I had worked with Ray before in Afghanistan, on my previous short trips to the country. I had seen him lead a team and handle the ever-shifting demands of the USAID mission in Kabul, and I admired his judgment and gruff diplomacy. In mid-2004 he had left Afghanistan, resigning from a long-term position to spend more time with his family. My boss had pleaded with Ray to come back for one month to lead the start-up team on our most challenging project yet.

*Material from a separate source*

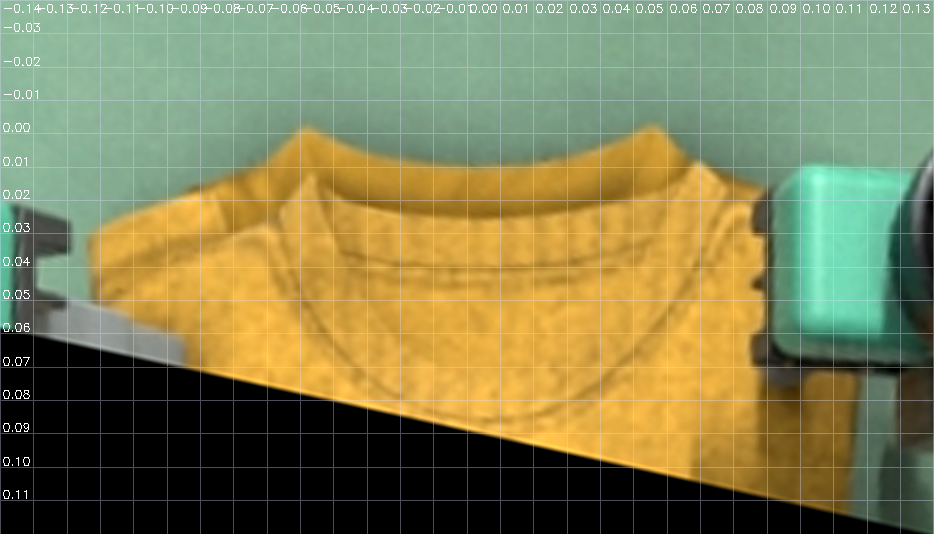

We were working for Chemonics International, USAID's largest private contractor. A few weeks earlier, USAID had given Chemonics an urgent assignment: to create tens of thousands of jobs in remote southern Afghanistan. Our target area was Helmand province, which was both an oasis of relative calm in the heart of the Taliban resistance and the foremost drug-producing region in the country. The Afghan government had promised to eradicate the opium poppy fields of Helmand this year. USAID had promised to create enough temporary, cash-paying work to cushion the economic damage. Chemonics had promised to make it happen with eighteen million dollars.
Of course, all that money was in Washington, and we weren't sure how we were going to get it to Helmand. There were no banks in Lashkargah, the provincial capital. We had no staff yet, no reliable phone or Internet connections, no radios or project vehicles. All we had was the start-up Go Team, an all-star ensemble of the most relevant experts from Chemonics headquarters. Plus me.
I had been working with Chemonics for a year and a half, helping to "backstop" its existing Afghan agriculture projects. That is, I provided administrative support from the Washington office: getting visas for our consultants, buying plane tickets, handling the USAID paperwork. I had flown out to Afghanistan a couple of times, but those trips didn't really qualify me to help launch a project deep in Taliban country. What they did give me was the Afghanistan bug. I was captivated by the arid, serrated mountains and green valleys, the ruins left by foreign armies from Genghis Khan to Gorbachev, the generosity and resilience of my Afghan friends. I made sure my bosses knew that I would take any Afghan field assignment--even a one-year assignment to a dusty provincial center that made Kabul look like a cosmopolitan paradise.
As it turned out, my most important qualification was the willingness to stay longer than Christmas. We were launching this project on unusually short notice and the all-star team all wanted to be home for the holidays. The only other member of the start-up group who was in for the long haul was our government liaison, Yaqub Roshan, an affable Afghan-American with a vaguely defined job. If Chemonics couldn't replace Ray and the other Go Team members in the next few weeks, by Christmas Day it would just be Yaqub and me.
I was nervous--but mostly about my own ability to do the job. I had no idea I would end up as the de facto second-in-command, or that our project would succeed beyond our wildest dreams, employing thousands of men in some of the farthest corners of Helmand province. The Afghan friends who would make it happen--Habibullah, Khair, Raz, Ehsan, and dozens of others who would join us to struggle against problems both petty and lethal--were still strangers to me. And I didn't really understand that our success might make us a target. That night, as I followed Ray through the alleys of Lashkargah, I believed him when he said we shouldn't be afraid. Like him, I was more preoccupied with the seemingly impossible goal that had brought us to Helmand.